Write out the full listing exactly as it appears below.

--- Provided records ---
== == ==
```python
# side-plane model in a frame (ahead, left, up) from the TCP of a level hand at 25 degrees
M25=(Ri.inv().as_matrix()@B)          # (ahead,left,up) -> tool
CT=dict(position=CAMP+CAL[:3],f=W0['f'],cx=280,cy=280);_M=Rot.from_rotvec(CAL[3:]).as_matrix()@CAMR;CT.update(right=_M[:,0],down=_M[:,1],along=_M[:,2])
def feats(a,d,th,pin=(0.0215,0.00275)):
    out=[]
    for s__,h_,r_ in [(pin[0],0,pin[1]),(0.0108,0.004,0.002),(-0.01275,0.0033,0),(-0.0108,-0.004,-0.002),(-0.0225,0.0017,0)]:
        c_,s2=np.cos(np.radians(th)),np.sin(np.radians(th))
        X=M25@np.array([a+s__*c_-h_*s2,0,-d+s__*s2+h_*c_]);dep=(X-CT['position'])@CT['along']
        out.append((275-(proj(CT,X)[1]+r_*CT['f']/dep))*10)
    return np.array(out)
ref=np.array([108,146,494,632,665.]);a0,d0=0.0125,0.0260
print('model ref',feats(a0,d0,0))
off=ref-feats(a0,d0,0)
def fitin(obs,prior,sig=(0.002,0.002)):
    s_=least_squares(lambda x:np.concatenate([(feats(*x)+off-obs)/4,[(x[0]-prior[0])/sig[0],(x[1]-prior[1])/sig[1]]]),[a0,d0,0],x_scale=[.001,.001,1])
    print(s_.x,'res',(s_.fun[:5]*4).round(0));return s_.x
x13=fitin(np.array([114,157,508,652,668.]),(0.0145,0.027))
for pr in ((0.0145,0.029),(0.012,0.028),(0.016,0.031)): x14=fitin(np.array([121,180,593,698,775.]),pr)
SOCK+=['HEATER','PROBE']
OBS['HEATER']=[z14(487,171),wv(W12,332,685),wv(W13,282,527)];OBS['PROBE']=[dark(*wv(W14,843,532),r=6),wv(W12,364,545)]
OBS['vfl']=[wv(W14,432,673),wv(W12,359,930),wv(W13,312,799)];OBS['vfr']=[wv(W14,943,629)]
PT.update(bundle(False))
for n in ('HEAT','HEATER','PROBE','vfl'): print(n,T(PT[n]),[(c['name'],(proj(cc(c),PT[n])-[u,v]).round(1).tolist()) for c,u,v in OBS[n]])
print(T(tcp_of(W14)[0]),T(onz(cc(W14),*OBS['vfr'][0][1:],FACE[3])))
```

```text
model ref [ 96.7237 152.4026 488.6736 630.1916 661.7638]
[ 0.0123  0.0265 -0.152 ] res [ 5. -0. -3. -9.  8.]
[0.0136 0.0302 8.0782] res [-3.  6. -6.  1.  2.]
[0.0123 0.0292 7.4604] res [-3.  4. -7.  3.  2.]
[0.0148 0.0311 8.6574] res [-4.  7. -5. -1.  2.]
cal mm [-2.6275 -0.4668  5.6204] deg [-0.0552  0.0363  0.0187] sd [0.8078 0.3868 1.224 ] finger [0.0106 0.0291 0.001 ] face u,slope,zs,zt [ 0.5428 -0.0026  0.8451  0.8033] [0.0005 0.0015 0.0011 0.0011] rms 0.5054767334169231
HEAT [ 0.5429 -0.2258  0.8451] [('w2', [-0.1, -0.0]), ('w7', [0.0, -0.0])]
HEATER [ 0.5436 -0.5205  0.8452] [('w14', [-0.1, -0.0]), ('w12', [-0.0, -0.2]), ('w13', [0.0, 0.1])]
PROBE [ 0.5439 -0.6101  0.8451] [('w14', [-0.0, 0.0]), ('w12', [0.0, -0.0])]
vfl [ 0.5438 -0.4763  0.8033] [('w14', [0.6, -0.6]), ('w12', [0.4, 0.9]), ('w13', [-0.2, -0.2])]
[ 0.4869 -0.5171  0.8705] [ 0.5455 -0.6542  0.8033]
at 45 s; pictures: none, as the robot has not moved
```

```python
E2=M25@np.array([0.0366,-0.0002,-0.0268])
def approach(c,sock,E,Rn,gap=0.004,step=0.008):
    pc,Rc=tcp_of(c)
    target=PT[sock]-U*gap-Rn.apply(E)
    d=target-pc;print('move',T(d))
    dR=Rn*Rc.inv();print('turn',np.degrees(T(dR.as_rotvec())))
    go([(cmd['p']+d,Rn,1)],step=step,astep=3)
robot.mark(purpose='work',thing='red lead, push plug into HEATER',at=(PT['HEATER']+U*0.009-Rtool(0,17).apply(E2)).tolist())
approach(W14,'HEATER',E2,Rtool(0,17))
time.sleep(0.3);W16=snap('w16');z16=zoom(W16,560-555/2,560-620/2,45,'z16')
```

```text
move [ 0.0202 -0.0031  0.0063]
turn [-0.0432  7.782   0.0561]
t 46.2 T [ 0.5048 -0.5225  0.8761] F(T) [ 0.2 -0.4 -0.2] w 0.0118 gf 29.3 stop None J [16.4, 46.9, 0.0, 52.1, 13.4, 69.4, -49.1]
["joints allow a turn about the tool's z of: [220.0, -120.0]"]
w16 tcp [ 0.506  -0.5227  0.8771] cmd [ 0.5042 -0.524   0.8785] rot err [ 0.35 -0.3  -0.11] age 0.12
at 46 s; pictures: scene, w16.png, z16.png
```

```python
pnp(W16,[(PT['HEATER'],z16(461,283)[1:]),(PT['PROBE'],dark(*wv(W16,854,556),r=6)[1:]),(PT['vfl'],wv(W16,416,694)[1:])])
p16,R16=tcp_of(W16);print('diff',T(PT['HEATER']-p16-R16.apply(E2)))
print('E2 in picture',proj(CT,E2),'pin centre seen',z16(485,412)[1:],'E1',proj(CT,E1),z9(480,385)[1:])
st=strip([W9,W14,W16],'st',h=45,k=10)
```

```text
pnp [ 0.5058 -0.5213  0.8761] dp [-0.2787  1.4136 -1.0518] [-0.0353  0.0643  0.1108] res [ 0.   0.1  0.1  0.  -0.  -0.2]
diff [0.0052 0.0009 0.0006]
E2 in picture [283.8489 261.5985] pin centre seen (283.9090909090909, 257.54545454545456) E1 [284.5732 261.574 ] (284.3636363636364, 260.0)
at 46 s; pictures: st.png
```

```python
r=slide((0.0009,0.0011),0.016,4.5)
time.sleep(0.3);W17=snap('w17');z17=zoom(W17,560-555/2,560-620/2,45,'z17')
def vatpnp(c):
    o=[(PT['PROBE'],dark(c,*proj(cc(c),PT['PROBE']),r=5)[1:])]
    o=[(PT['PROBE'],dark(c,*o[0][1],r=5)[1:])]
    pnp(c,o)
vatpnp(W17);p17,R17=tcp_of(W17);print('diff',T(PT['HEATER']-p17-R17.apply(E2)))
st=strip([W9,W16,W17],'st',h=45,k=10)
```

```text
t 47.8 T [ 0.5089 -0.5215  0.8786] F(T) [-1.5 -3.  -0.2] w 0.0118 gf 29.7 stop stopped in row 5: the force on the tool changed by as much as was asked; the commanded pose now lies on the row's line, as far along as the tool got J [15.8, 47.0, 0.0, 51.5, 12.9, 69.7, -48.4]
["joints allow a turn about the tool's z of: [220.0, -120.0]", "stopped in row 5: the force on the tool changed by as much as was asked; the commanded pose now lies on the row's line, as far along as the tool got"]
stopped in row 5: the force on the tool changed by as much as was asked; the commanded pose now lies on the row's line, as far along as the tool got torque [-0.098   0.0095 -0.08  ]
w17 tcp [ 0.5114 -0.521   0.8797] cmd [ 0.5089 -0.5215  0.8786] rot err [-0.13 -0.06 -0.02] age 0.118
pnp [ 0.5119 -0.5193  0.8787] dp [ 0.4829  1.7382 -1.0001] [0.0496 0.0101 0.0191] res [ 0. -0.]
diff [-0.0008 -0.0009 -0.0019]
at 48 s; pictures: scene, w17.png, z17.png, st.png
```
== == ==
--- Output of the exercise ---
```python
# side-plane model in a frame (ahead, left, up) from the TCP of a level hand at 25 degrees
M25=(Ri.inv().as_matrix()@B)          # (ahead,left,up) -> tool
CT=dict(position=CAMP+CAL[:3],f=W0['f'],cx=280,cy=280);_M=Rot.from_rotvec(CAL[3:]).as_matrix()@CAMR;CT.update(right=_M[:,0],down=_M[:,1],along=_M[:,2])
def feats(a,d,th,pin=(0.0215,0.00275)):
    out=[]
    for s__,h_,r_ in [(pin[0],0,pin[1]),(0.0108,0.004,0.002),(-0.01275,0.0033,0),(-0.0108,-0.004,-0.002),(-0.0225,0.0017,0)]:
        c_,s2=np.cos(np.radians(th)),np.sin(np.radians(th))
        X=M25@np.array([a+s__*c_-h_*s2,0,-d+s__*s2+h_*c_]);dep=(X-CT['position'])@CT['along']
        out.append((275-(proj(CT,X)[1]+r_*CT['f']/dep))*10)
    return np.array(out)
ref=np.array([108,146,494,632,665.]);a0,d0=0.0125,0.0260
print('model ref',feats(a0,d0,0))
off=ref-feats(a0,d0,0)
def fitin(obs,prior,sig=(0.002,0.002)):
    s_=least_squares(lambda x:np.concatenate([(feats(*x)+off-obs)/4,[(x[0]-prior[0])/sig[0],(x[1]-prior[1])/sig[1]]]),[a0,d0,0],x_scale=[.001,.001,1])
    print(s_.x,'res',(s_.fun[:5]*4).round(0));return s_.x
x13=fitin(np.array([114,157,508,652,668.]),(0.0145,0.027))
for pr in ((0.0145,0.029),(0.012,0.028),(0.016,0.031)): x14=fitin(np.array([121,180,593,698,775.]),pr)
SOCK+=['HEATER','PROBE']
OBS['HEATER']=[z14(487,171),wv(W12,332,685),wv(W13,282,527)];OBS['PROBE']=[dark(*wv(W14,843,532),r=6),wv(W12,364,545)]
OBS['vfl']=[wv(W14,432,673),wv(W12,359,930),wv(W13,312,799)];OBS['vfr']=[wv(W14,943,629)]
PT.update(bundle(False))
for n in ('HEAT','HEATER','PROBE','vfl'): print(n,T(PT[n]),[(c['name'],(proj(cc(c),PT[n])-[u,v]).round(1).tolist()) for c,u,v in OBS[n]])
print(T(tcp_of(W14)[0]),T(onz(cc(W14),*OBS['vfr'][0][1:],FACE[3])))
```

```text
model ref [ 96.7237 152.4026 488.6736 630.1916 661.7638]
[ 0.0123  0.0265 -0.152 ] res [ 5. -0. -3. -9.  8.]
[0.0136 0.0302 8.0782] res [-3.  6. -6.  1.  2.]
[0.0123 0.0292 7.4604] res [-3.  4. -7.  3.  2.]
[0.0148 0.0311 8.6574] res [-4.  7. -5. -1.  2.]
cal mm [-2.6275 -0.4668  5.6204] deg [-0.0552  0.0363  0.0187] sd [0.8078 0.3868 1.224 ] finger [0.0106 0.0291 0.001 ] face u,slope,zs,zt [ 0.5428 -0.0026  0.8451  0.8033] [0.0005 0.0015 0.0011 0.0011] rms 0.5054767334169231
HEAT [ 0.5429 -0.2258  0.8451] [('w2', [-0.1, -0.0]), ('w7', [0.0, -0.0])]
HEATER [ 0.5436 -0.5205  0.8452] [('w14', [-0.1, -0.0]), ('w12', [-0.0, -0.2]), ('w13', [0.0, 0.1])]
PROBE [ 0.5439 -0.6101  0.8451] [('w14', [-0.0, 0.0]), ('w12', [0.0, -0.0])]
vfl [ 0.5438 -0.4763  0.8033] [('w14', [0.6, -0.6]), ('w12', [0.4, 0.9]), ('w13', [-0.2, -0.2])]
[ 0.4869 -0.5171  0.8705] [ 0.5455 -0.6542  0.8033]
at 45 s; pictures: none, as the robot has not moved
```

```python
E2=M25@np.array([0.0366,-0.0002,-0.0268])
def approach(c,sock,E,Rn,gap=0.004,step=0.008):
    pc,Rc=tcp_of(c)
    target=PT[sock]-U*gap-Rn.apply(E)
    d=target-pc;print('move',T(d))
    dR=Rn*Rc.inv();print('turn',np.degrees(T(dR.as_rotvec())))
    go([(cmd['p']+d,Rn,1)],step=step,astep=3)
robot.mark(purpose='work',thing='red lead, push plug into HEATER',at=(PT['HEATER']+U*0.009-Rtool(0,17).apply(E2)).tolist())
approach(W14,'HEATER',E2,Rtool(0,17))
time.sleep(0.3);W16=snap('w16');z16=zoom(W16,560-555/2,560-620/2,45,'z16')
```

```text
move [ 0.0202 -0.0031  0.0063]
turn [-0.0432  7.782   0.0561]
t 46.2 T [ 0.5048 -0.5225  0.8761] F(T) [ 0.2 -0.4 -0.2] w 0.0118 gf 29.3 stop None J [16.4, 46.9, 0.0, 52.1, 13.4, 69.4, -49.1]
["joints allow a turn about the tool's z of: [220.0, -120.0]"]
w16 tcp [ 0.506  -0.5227  0.8771] cmd [ 0.5042 -0.524   0.8785] rot err [ 0.35 -0.3  -0.11] age 0.12
at 46 s; pictures: scene, w16.png, z16.png
```

```python
pnp(W16,[(PT['HEATER'],z16(461,283)[1:]),(PT['PROBE'],dark(*wv(W16,854,556),r=6)[1:]),(PT['vfl'],wv(W16,416,694)[1:])])
p16,R16=tcp_of(W16);print('diff',T(PT['HEATER']-p16-R16.apply(E2)))
print('E2 in picture',proj(CT,E2),'pin centre seen',z16(485,412)[1:],'E1',proj(CT,E1),z9(480,385)[1:])
st=strip([W9,W14,W16],'st',h=45,k=10)
```

```text
pnp [ 0.5058 -0.5213  0.8761] dp [-0.2787  1.4136 -1.0518] [-0.0353  0.0643  0.1108] res [ 0.   0.1  0.1  0.  -0.  -0.2]
diff [0.0052 0.0009 0.0006]
E2 in picture [283.8489 261.5985] pin centre seen (283.9090909090909, 257.54545454545456) E1 [284.5732 261.574 ] (284.3636363636364, 260.0)
at 46 s; pictures: st.png
```

```python
r=slide((0.0009,0.0011),0.016,4.5)
time.sleep(0.3);W17=snap('w17');z17=zoom(W17,560-555/2,560-620/2,45,'z17')
def vatpnp(c):
    o=[(PT['PROBE'],dark(c,*proj(cc(c),PT['PROBE']),r=5)[1:])]
    o=[(PT['PROBE'],dark(c,*o[0][1],r=5)[1:])]
    pnp(c,o)
vatpnp(W17);p17,R17=tcp_of(W17);print('diff',T(PT['HEATER']-p17-R17.apply(E2)))
st=strip([W9,W16,W17],'st',h=45,k=10)
```

```text
t 47.8 T [ 0.5089 -0.5215  0.8786] F(T) [-1.5 -3.  -0.2] w 0.0118 gf 29.7 stop stopped in row 5: the force on the tool changed by as much as was asked; the commanded pose now lies on the row's line, as far along as the tool got J [15.8, 47.0, 0.0, 51.5, 12.9, 69.7, -48.4]
["joints allow a turn about the tool's z of: [220.0, -120.0]", "stopped in row 5: the force on the tool changed by as much as was asked; the commanded pose now lies on the row's line, as far along as the tool got"]
stopped in row 5: the force on the tool changed by as much as was asked; the commanded pose now lies on the row's line, as far along as the tool got torque [-0.098   0.0095 -0.08  ]
w17 tcp [ 0.5114 -0.521   0.8797] cmd [ 0.5089 -0.5215  0.8786] rot err [-0.13 -0.06 -0.02] age 0.118
pnp [ 0.5119 -0.5193  0.8787] dp [ 0.4829  1.7382 -1.0001] [0.0496 0.0101 0.0191] res [ 0. -0.]
diff [-0.0008 -0.0009 -0.0019]
at 48 s; pictures: scene, w17.png, z17.png, st.png
```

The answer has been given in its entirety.